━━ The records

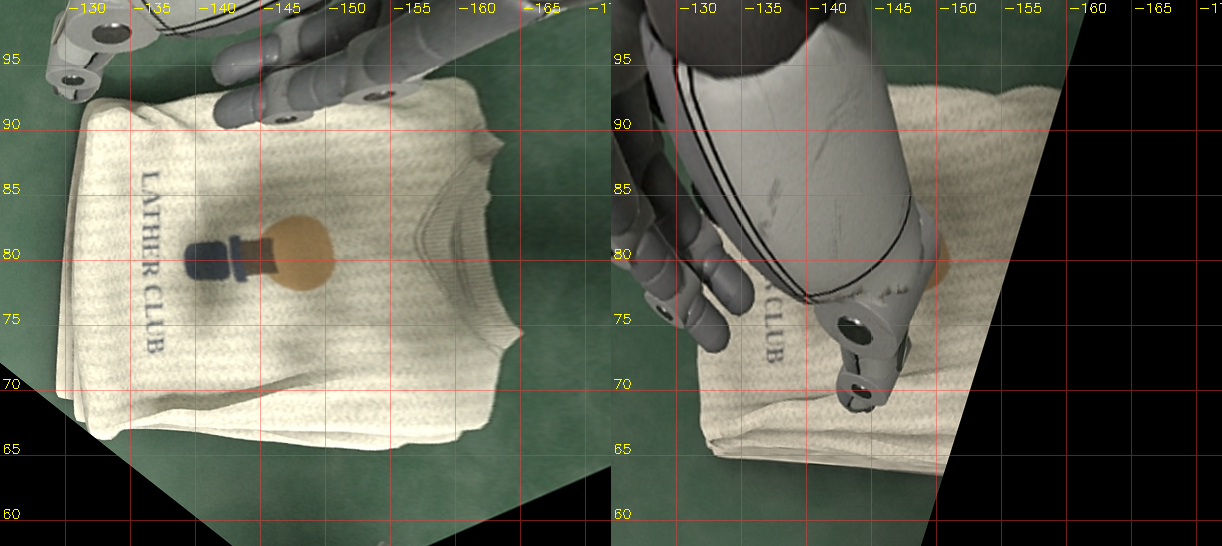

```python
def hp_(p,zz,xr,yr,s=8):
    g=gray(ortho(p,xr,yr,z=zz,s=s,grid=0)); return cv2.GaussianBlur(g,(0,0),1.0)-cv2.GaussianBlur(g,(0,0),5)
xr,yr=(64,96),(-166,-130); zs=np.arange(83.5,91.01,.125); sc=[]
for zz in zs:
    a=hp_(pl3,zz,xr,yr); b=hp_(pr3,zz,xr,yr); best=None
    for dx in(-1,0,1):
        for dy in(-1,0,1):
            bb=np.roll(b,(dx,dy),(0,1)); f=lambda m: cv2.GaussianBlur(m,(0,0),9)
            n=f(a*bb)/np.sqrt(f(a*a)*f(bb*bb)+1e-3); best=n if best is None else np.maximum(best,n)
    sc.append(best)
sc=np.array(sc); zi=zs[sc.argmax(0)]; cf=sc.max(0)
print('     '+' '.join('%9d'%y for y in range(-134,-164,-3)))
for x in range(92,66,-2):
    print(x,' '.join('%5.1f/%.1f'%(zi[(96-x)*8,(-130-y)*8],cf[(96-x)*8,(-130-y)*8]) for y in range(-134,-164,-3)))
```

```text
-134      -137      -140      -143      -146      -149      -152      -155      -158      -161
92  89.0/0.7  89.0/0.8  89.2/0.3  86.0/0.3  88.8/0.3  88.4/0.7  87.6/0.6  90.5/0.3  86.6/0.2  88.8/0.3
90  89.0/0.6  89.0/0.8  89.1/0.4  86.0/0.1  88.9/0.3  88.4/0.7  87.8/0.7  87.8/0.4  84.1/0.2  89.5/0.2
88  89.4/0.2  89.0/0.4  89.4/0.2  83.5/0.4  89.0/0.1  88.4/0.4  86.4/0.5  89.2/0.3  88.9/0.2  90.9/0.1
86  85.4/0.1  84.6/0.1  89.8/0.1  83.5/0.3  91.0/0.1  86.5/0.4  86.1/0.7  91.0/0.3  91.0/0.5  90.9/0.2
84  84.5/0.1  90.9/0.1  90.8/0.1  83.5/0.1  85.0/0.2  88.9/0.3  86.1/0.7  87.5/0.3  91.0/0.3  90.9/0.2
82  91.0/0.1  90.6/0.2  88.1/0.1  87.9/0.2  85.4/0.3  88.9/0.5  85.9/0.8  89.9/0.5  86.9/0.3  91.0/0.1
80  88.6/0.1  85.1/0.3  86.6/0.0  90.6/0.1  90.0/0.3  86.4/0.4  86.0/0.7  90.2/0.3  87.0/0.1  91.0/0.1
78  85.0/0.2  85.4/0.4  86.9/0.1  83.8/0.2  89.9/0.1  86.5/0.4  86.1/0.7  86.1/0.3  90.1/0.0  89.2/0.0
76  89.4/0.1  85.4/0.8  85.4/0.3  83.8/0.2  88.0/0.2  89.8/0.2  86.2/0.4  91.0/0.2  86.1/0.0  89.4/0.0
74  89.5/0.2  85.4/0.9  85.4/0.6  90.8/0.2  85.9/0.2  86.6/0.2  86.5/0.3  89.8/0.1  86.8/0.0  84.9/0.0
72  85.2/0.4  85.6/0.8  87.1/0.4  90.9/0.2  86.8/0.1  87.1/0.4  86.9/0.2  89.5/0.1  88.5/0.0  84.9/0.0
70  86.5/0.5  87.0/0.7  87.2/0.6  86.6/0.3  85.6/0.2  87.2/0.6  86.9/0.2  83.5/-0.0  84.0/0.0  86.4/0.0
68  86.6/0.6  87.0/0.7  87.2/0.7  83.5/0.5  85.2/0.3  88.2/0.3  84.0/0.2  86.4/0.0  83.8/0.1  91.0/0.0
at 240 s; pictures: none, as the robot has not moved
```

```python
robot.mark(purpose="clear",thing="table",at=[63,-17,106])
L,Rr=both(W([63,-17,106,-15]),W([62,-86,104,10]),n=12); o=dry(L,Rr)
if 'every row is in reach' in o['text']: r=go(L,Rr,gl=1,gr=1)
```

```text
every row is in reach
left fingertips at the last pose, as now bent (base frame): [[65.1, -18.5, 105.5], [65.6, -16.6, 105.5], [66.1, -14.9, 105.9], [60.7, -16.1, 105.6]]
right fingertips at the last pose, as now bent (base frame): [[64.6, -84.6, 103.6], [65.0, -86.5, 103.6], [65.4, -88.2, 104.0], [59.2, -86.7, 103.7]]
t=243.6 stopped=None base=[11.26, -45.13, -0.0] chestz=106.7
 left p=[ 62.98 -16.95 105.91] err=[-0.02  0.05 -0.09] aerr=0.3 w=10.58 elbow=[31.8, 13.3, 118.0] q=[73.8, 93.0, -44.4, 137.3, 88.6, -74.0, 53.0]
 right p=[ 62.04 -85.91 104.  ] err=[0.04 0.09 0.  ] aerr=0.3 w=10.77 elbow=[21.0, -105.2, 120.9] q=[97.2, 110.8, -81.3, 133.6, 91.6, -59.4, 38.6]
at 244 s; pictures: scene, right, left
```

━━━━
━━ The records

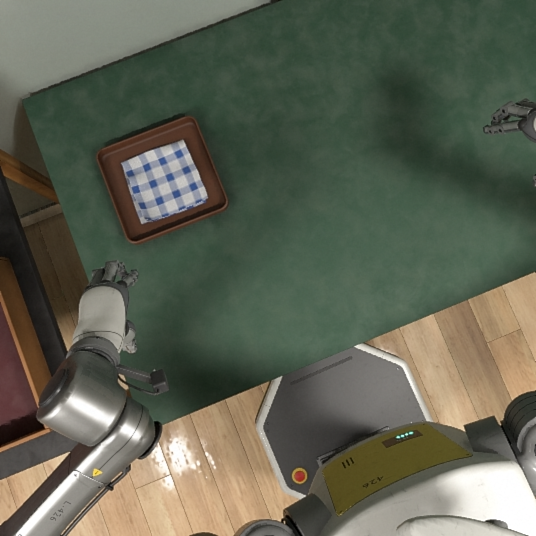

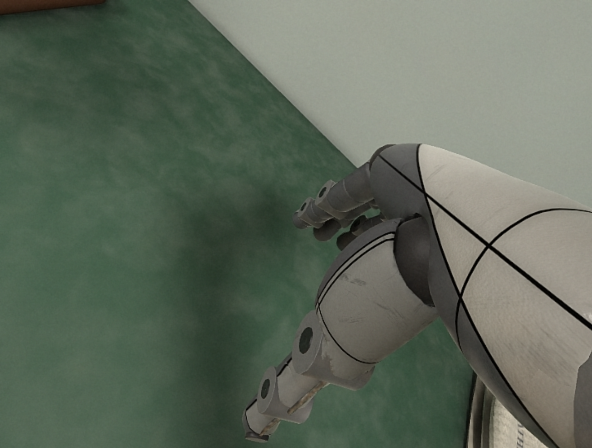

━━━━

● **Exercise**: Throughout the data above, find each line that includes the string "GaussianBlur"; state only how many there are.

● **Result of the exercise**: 2